Parenting Tips for All Birth Orders

These tips will help you parent all of your children no matter what their birth order is. Some tips just apply to all children.

Family running through the park

In The Birth Order Book, Kevin Leman has a chapter for parenting each birth order, but before he gets to those, he starts with a chapter for tips that work for all birth orders.

This means that these tips generally work for all birth orders no matter your child’s birth order.

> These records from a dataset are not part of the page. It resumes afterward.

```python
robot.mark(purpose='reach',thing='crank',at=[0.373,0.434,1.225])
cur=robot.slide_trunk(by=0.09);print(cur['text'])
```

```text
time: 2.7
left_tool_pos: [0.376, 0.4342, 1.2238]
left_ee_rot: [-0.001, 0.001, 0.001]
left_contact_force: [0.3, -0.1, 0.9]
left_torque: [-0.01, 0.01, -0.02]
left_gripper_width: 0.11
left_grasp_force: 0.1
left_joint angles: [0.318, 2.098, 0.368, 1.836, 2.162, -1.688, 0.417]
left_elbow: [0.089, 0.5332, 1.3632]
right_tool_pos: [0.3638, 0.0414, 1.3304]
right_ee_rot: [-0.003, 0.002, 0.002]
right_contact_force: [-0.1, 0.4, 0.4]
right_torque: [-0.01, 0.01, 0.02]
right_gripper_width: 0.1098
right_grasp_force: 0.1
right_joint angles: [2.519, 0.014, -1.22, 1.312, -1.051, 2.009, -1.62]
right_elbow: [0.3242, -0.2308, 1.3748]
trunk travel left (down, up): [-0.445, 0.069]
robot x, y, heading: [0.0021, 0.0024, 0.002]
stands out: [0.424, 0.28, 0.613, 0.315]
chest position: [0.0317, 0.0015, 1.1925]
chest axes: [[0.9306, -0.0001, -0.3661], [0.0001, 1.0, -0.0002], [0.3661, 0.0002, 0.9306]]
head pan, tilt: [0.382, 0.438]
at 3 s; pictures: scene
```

There are many things you will tweak and adjust based on your child’s personality or birth order placement in the family. A firstborn child will have different needs than a middle child or later born children.

But these tips work for all birth orders.

Know Your Parenting Style

Leman points out that most parents parent the way they were parented (page 253). I think that is true, though there are a fair number of people who parent the extreme opposite of how they were parented. 

Take some time to analyze your parenting style. Here are some basics:

  • Authoritarian: I like Leman’s way of putting Authoritarian. He says this is based on a warped idea of limits. These parents believe the more limits the better.
  • Permissive: Again, Leman’s take is a good one. This is based on a warped sense of love. All the child needs is love–nothing else. Especially not limits. 
  • Inconsistent: Many parents bounce back and forth between these two styles. Or maybe one spouse is authoritarian and one is permissive, causing inconsistency in the child’s life.
  • Authoritative: Basically, this is the middle of the road between Authoritarian and Permissive. You don’t make all of the decisions for your child, and your child doesn’t make all of the decisions himself.

You need to know your tendencies so you can monitor your self appropriately. If you are authoritarian, you need to work to back off. If you are permissive, you need to set some boundaries.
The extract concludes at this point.